Her smile never faltered. From the moment she arrived at Belfast Magistrates Court yesterday morning Ruth Patterson showed no sign of nerves.
Wearing a fitted bright pink jacket, black top and Union flag heart-shaped brooch pinned to her lapel, the former DUP Belfast Deputy Lord Mayor looked ready for her moment in the dock.
Flanked by senior DUP colleagues and supporters, a confident Mrs Patterson walked into the court building.
Since her arrest over the posting of offensive Facebook comments hit the headlines, the South Belfast politician, known for her direct and at times feisty political sparring, had remained silent.
Her first appearance in court sparked huge media interest.
But while Patterson, a former member of the UDR appeared unrattled by her impending court appearance, others among her supporters were not so happy.
Trying to get the first images of her walking into court, minor skirmishes broke out when photographers were jostled by supporters – some with their faces masked – who tried to block the shots with umbrellas.
Inside, both the media benches and public gallery were full.
At a quick glance, we could have been sitting in Stormont or in the chamber at Belfast City Council – not courtroom 10 at Belfast Magistrates Court.
Among the faces looking on from the public gallery were former Finance Minister Sammy Wilson, Health Minister Edwin Poots, junior minister Jonathan Bell, former Belfast Lord Mayor Gavin Robinson and current Deputy Lord Mayor Christopher Stalford.
Also present were prominent flag protesters Willie Frazer and Jim Dowson.
Out of a list of 66 listed cases to be heard, they were all there for case number 56 – Ruth Patterson.
The politicians sat alongside those awaiting their turn in the dock, or their families.
The words "all rise" echoed around the courtroom just after 10.30am marking the beginning of the legal session.
It was business as usual with case after case being heard in the busy court – an assault, a driving offence, drug offences, breach of bail conditions.
But anticipation was building for the councillor's appearance.
Finally, just before midday, her solicitor Denis Moloney raised case 56 with the judge.
After a short delay, the accused DUP councillor finally walked into the courtroom and made her way to the dock.
Nodding at the security guard, the smile was still there.
Mr Moloney said even though Mrs Patterson had said sorry over the issue at hand, it did not affect his client's ability to contest the charges.
"The matter gained notoriety because of the humble and contrite apology," he said. A PSNI detective said he believed he could connect the defendant to the charges.
Mr Moloney said there were a number of issues he had been asked to raise about the nature of Mrs Patterson's arrest, but did not want to question the detective in the witness box because he was not the investigating officer.
He pressed that he wanted the case dealt with quickly.
Judge Fiona Bagnall said: "I would prefer to take it for eight weeks and have a decision, rather than bring it back after six and not have a decision."

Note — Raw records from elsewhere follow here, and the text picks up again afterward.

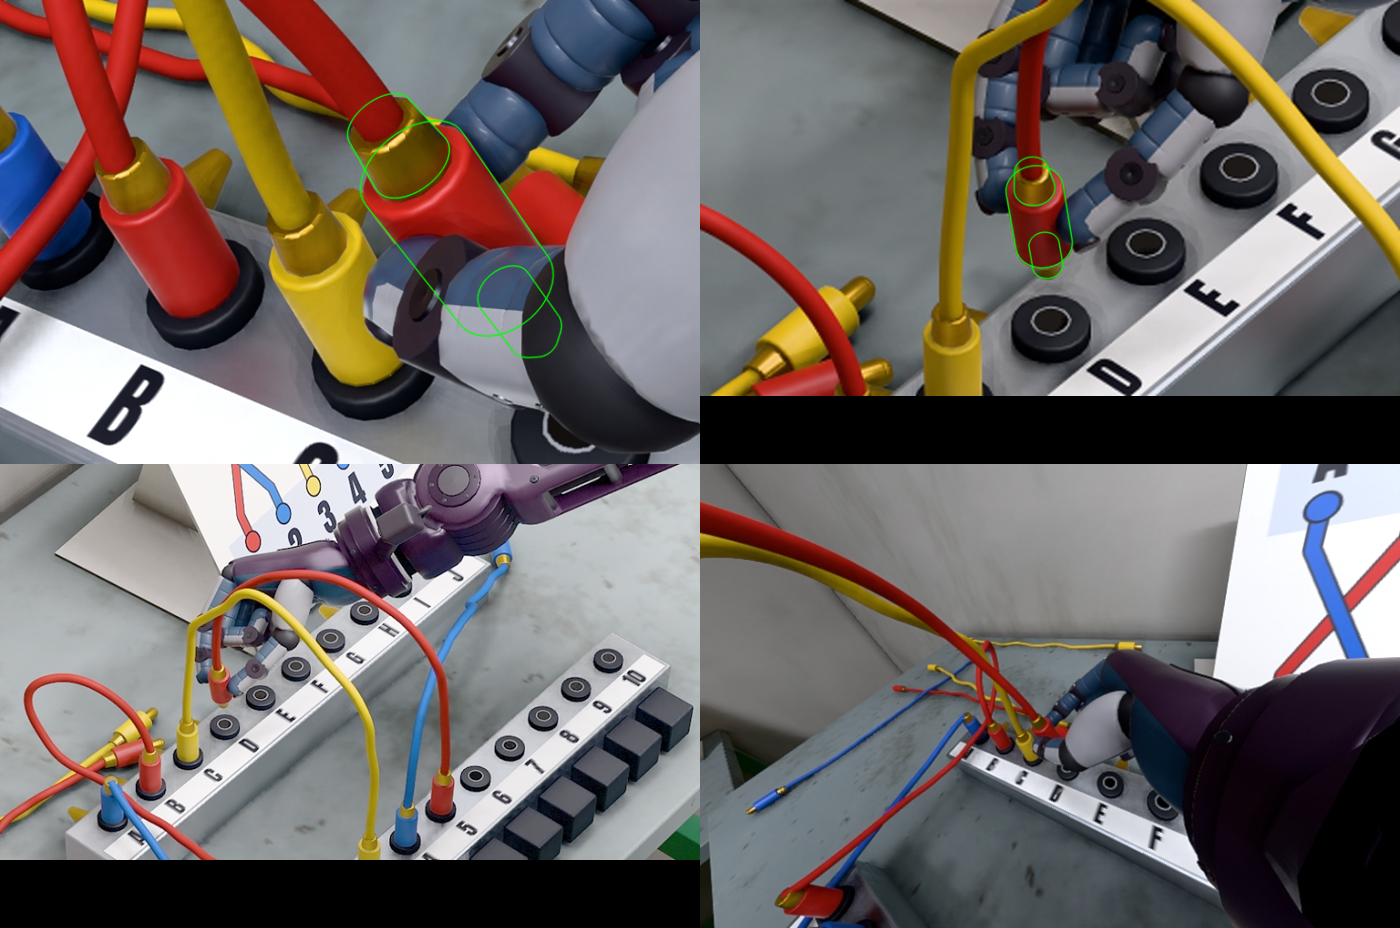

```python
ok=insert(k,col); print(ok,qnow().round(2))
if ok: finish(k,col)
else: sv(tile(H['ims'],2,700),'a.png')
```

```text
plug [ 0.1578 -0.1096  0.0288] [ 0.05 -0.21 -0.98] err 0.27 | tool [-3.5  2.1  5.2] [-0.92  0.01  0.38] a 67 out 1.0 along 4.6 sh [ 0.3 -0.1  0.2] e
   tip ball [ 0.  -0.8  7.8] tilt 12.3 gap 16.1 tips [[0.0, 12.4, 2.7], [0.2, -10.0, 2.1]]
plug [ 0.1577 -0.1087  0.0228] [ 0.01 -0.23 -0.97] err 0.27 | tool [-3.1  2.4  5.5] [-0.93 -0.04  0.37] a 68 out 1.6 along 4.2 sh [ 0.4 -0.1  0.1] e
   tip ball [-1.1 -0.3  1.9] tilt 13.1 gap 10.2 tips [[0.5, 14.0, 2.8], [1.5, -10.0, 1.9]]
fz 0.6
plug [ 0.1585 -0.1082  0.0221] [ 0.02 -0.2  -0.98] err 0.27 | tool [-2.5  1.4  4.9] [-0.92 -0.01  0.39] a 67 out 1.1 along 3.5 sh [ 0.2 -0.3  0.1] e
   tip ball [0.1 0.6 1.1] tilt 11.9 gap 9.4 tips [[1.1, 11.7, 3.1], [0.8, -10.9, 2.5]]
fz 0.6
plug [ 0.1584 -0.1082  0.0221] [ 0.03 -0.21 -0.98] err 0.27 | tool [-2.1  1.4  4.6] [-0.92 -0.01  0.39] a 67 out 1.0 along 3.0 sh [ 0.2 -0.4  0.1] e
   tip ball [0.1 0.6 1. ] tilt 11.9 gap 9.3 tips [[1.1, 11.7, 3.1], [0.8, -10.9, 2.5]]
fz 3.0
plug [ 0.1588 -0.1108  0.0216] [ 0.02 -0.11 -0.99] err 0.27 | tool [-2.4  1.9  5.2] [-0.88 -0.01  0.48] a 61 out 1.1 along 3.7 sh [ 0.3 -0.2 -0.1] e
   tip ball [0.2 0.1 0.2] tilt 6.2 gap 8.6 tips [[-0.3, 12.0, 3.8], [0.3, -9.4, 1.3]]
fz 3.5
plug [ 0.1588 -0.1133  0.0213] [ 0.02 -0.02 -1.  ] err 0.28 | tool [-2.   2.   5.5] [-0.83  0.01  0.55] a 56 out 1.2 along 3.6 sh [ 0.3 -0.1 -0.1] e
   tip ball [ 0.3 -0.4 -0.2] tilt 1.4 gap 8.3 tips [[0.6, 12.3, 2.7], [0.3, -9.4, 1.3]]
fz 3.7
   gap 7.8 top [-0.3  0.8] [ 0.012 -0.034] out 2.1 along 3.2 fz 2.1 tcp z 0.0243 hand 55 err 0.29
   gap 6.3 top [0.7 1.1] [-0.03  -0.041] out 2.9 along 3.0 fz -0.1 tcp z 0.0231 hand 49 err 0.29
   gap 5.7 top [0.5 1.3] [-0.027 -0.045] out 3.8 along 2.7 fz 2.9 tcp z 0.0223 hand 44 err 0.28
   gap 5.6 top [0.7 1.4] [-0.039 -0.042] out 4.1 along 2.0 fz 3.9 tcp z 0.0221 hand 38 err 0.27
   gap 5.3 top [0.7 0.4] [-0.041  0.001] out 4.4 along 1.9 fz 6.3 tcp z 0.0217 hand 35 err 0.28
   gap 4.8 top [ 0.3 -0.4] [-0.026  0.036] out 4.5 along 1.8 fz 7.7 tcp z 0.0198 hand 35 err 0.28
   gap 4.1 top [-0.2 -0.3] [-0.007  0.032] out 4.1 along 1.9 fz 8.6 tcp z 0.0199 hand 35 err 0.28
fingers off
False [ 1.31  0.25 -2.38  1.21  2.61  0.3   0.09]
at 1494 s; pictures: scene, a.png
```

She adjourned the case until October 17.
As her time in the dock came to an end a round of applause erupted from the public gallery.

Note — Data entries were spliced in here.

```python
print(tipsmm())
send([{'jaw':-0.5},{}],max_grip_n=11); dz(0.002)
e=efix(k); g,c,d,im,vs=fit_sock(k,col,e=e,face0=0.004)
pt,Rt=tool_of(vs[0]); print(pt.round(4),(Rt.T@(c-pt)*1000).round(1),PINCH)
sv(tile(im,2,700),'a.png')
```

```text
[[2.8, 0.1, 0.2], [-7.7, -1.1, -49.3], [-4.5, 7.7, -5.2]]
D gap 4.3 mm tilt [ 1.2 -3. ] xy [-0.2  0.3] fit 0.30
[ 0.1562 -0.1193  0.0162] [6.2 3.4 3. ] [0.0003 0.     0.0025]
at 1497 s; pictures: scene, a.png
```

Outside, when asked why he was there, Mr Dowson said: "I have absolutely no time for the DUP, they led us up the hill and down again so many times.
"But this has brought people together because this is a witch-hunt against the Protestant and unionist community," he said. Mr Wilson said the DUP was determined to show support for its councillor.
"I've known Ruth since she entered Belfast City Council, canvassed for her in Balmoral; she has been a very good representative in Balmoral."
Walking outside, she was once again escorted by DUP politicians. Stopping amid a minor media frenzy for photographs, her first appearance in court was over, and she let her smile, supporters and solicitor do the talking for her.